In fact, after 30 years of market storms in the Chinese newspaper industry, some of the more market-oriented newspapers are currently facing the constraints of corporate units and business management, which is the low efficiency of the Chinese newspaper market. The reason is. Many non-temporary newspapers, which are hard-rooted at a loss and no one to watch, consume a lot of resources in vain, which is not responsible for the readers, but also a great waste.

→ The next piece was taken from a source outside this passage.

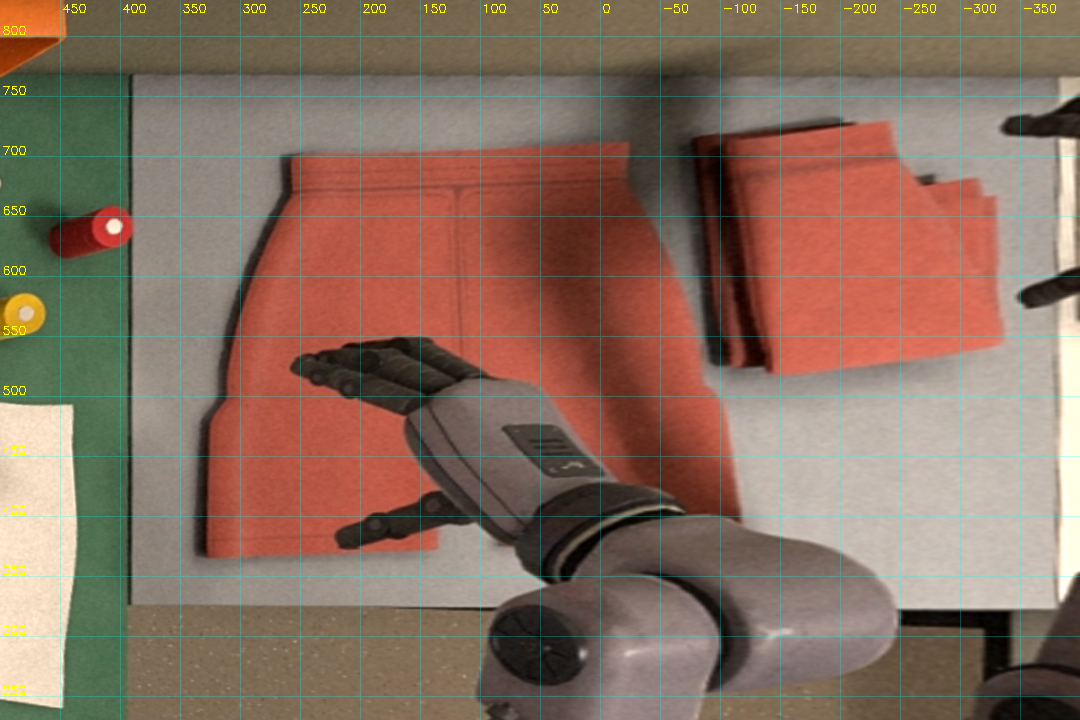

In 2009, the state ministries and commissions reorganized the system one step ahead. Under one order, units that did not change before the end of 2010 will be automatically cancelled. In the next step, the restructuring of newspapers and periodicals has been close at hand. It is reported that the State Administration of Press and Publication has passed the implementation rules for the reform of non-temporal newspapers and periodicals, which will be promulgated in the near future; the exit mechanism of newspapers and periodicals is also being piloted and will be rolled out nationwide soon.
Not long ago, the China News, which was founded in 1993, was seriously insolvent due to poor management and was approved by the General Administration of Press and Publication. This is the first central news newspaper in China to close down. The collapse of such a newspaper at this time indicates that the reform of the Chinese newspaper system is on schedule and is being implemented.
This is the worst era and the best time. At the World Media Summit, which just ended in Beijing, delegates formed the consensus: "With the rapid development of new technologies, the real impact of the financial crisis is actually accelerating the process of global media change." At a time when Chinese media strength is being watched by more and more world peers, the Chinese newspaper industry has found the best time for reform.